You — like us— may have already heard that sleeping on your stomach is an unhealthy sleeping position. If you sleep on your back, consider placing a pillow under your knees or use a small towel and place it under your back. Given that most people’s weight is in the middle of the body, sleeping on the stomach adds pressure to the neck and back. Placing a pillow near the lower stomach and the pelvis helps ease this pressure.

Invest In A Quality Mattress And Bedding

Your choice of mattress bedding can also reduce back pain and spine stiffness. To achieve proper spinal alignment, you will need to invest in a medium-firm mattress and bedding that does not sag excessively. Recent research suggests that medium-firm mattresses are the most beneficial for minimal pain and better sleep.

An excessively soft mattress can cause your back to sag and your spine to misalign. Similarly, a mattress that is too firm will force your spine in an unnatural position, putting pressure on your back especially if you are a side or a back sleeper.

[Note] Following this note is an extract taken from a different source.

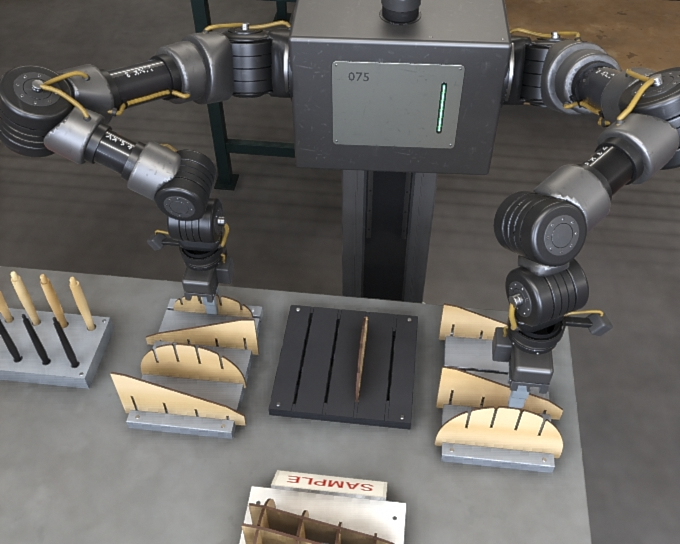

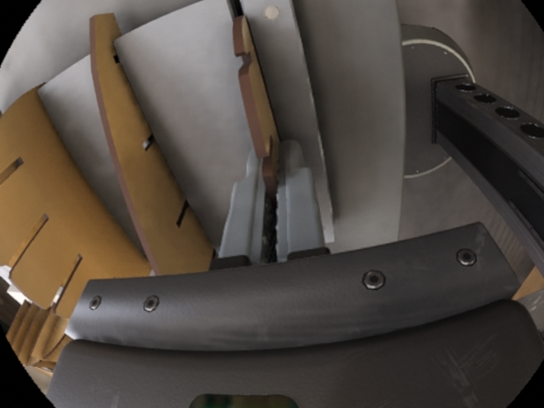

Work On Having A Sleep-Inducing Bedroom

Work On Having A Sleep-Inducing Bedroom

If you suffer from sleep fragmentation, you can experience a vicious cycle wherein back pain makes it harder to fall asleep and stay asleep throughout the night. A sleep-inducing bedroom can mean the difference between restful sleep and a restless night. Make sure your bedroom cultivates peace and relaxation. It should be cool, dark, and quiet.

For bedroom temperature, aim for a cool temperature like 18°C. While the definition of a cool temperature may vary by a few degrees from one person to another, experts recommend keeping the temperature between 15°C to 19°C for staying comfortable throughout the night.

You should also try to eliminate excess light exposure because it plays a central role in regulating your circadian rhythm. Light signals the body’s natural body clock when to rest and when to be alert. Light also suppresses melatonin production in the body, which is a hormone that promotes sleep. Additionally, work on eliminating noise, even if you have to drown noises by buying a white noise machine or by wearing earplugs.

Try Gentle Stretches Before Sleeping

Doing gentle stretches just before sleeping is known to be one of the best ways for back pain relief during sleep. This is because gentle stretches loosen tight muscles and increase blood flow. It also promotes the release of endorphins, providing a sense of tranquility and pleasure while reducing pain and discomfort.

When stretching, remember to talk to your doctor about which routines are safe for you and which ones can potentially worsen back pain. In general, however, yoga is a safe physical activity. A study shows that over 55% of people who did yoga found that it helps in getting better sleep. For back pain, yoga can be particularly beneficial as it involves holding gentle poses that reduce muscle tension.

Key Takeaway

Back pain can be debilitating and have negative impacts on all aspects of life, including getting a good night’s rest. The tips above on how to sleep better with back pain do not have to be difficult to achieve. Small adjustments such as doing yoga before bed or making sure your bedroom is cool can have major benefits for you in the long run.